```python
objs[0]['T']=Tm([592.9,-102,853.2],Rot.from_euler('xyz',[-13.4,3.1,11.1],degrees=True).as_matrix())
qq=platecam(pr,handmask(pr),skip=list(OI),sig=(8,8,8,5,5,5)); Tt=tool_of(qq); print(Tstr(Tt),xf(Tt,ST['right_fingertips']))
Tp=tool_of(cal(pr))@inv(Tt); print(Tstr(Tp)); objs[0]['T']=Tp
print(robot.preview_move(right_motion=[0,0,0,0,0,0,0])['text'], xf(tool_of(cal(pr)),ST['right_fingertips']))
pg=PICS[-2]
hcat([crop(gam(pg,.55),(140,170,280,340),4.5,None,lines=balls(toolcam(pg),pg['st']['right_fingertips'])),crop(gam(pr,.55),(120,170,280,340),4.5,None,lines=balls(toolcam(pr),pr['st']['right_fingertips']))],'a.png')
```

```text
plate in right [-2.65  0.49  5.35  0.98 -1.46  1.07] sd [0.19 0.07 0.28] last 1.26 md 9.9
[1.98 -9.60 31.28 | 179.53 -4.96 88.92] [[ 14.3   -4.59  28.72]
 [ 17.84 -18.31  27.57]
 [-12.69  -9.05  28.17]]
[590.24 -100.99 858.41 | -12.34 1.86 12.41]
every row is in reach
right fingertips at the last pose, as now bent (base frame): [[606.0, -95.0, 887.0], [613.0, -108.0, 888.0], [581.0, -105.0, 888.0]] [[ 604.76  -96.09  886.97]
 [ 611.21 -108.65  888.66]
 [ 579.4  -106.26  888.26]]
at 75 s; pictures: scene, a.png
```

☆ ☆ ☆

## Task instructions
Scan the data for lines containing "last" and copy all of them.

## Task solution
plate in right [-2.65  0.49  5.35  0.98 -1.46  1.07] sd [0.19 0.07 0.28] last 1.26 md 9.9
right fingertips at the last pose, as now bent (base frame): [[606.0, -95.0, 887.0], [613.0, -108.0, 888.0], [581.0, -105.0, 888.0]] [[ 604.76  -96.09  886.97]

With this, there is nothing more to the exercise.